Die damalige Justizministerin Barbara Havliza hatte Pfleiderer im November 2019 ins Amt berufen, er arbeitet ehrenamtlich und ist nicht an Weisungen der Regierung gebunden. Ihm zur Seite steht ein kleines Team von Mitarbeitern, geleitet von Oberregierungsrätin Katharina Blauert. Inzwischen, sagt Pfleiderer, gibt es in allen Bundesländern solche Beauftragte. Auslöser sei gewesen, dass nach dem islamistischen Anschlag auf den Berliner Weihnachtsmarkt 2016 sowohl in der polizeilichen Ermittlung als auch im Umgang mit den Opfern viele Fehler passiert seien. Bund und Länder seien überein gekommen, neue Beauftragte zu schaffen, die dann eine koordinierende, beratende und lenkende Aufgabe haben sollen. Die Länder organisieren das unterschiedlich, in Rheinland-Pfalz und Hamburg etwa sind Ministerialbeamte dafür eingesetzt. Niedersachsen entschied sich für einen ehrenamtlichen Beauftragten.

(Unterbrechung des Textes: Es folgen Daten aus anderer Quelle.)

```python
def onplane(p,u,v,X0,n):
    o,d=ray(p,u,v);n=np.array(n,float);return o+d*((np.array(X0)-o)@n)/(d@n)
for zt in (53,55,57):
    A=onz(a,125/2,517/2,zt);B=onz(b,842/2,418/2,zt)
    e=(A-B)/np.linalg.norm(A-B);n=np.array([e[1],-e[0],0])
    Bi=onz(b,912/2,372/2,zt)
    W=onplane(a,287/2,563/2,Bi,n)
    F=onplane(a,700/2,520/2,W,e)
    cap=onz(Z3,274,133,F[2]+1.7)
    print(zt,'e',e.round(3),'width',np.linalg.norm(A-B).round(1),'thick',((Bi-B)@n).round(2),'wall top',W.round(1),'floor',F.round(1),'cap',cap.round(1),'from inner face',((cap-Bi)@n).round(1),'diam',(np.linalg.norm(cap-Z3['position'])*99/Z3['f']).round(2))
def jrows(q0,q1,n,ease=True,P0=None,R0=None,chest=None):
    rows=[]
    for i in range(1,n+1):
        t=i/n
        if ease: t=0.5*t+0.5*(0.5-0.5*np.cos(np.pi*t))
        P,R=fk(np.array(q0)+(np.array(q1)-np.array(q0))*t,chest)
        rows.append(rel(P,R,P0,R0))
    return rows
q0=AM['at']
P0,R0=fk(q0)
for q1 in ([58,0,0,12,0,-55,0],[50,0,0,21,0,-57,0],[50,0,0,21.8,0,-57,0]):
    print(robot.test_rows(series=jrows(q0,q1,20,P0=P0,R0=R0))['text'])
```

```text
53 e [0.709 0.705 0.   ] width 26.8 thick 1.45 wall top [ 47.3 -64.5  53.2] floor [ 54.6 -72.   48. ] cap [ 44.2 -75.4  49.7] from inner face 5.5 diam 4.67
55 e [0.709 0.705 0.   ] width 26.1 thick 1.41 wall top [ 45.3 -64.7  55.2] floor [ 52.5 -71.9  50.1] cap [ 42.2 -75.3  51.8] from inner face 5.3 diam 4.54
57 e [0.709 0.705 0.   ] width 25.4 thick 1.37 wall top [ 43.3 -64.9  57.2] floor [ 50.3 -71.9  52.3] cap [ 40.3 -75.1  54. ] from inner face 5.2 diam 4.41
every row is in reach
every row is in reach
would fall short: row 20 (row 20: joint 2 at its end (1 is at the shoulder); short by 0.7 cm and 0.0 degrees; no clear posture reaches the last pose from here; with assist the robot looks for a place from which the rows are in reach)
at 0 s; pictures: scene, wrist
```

„Als ich anfing, dachte ich, unglaublich viel aufbauen zu müssen. Doch das war gar nicht so“, berichtet Pfleiderer. Die Arbeit des „Weißen Rings“ und der „Stiftung Opferhilfe“, die stark an das Justizministerium angelehnt ist, sei vorbildlich organisiert, Niedersachsen sei insofern „bundesweit führend“. Seine Aufgabe bestehe dann stärker in der Koordinierung und Vernetzung. Die Stiftung Opferhilfe habe elf Büros, eines in jedem der elf Landgerichtsbezirke. Vorbildlich sei in Niedersachsen auch die „psychosoziale Prozessbegleitung“, nämlich eine sozialpädagogisch geschulte Unterstützerin für Zeugen, denen es schwer fällt, vor Gericht zu erscheinen und dem Täter gegenüber zu sitzen.
In Pfleiderers Büro hatten sich in seinem ersten Amtsjahr rund 60 Opfer gemeldet und um Hilfe gebeten. 2022 lag die Zahl schon doppelt so hoch. „Wenn es um die Bearbeitung von Anträgen auf Opfer-Entschädigung beim Landessozialamt geht, muss man sich auch auf mehr Arbeit dort einstellen“, sagt Pfleiderer. Eines seiner beschriebenen Probleme lautet, dass dort trotz der „hervorragenden Arbeit der Kollegen“ manchmal die Antworten nicht einfühlsam genug formuliert sind – vor allem dann, wenn ein Antrag nach bis zu vier Jahren Bearbeitungszeit abgelehnt werden sollte.
Das Problem der Trauma-Ambulanzen sei, dass oft eine rasche Vermittlung von Opfern an eine Klinik wegen des Mangels an Fachkräften nicht möglich sei. Dabei komme es bei der Stabilisierung darauf an, die Opfer schon zwei Wochen nach der Tat zu begleiten und ihnen dann in bis zu acht Sitzungen die nötigen Hilfen dafür zu geben, dass sie ihren Alltag trotz der schlimmen Erfahrungen wieder meistern können. Ein schneller Beginn der Hilfe sei also entscheidend. Das Bild in Niedersachsen zu der Frage, wie schnell die Trauma-Ambulanzen Opfer aufnehmen können, sei „sehr heterogen“.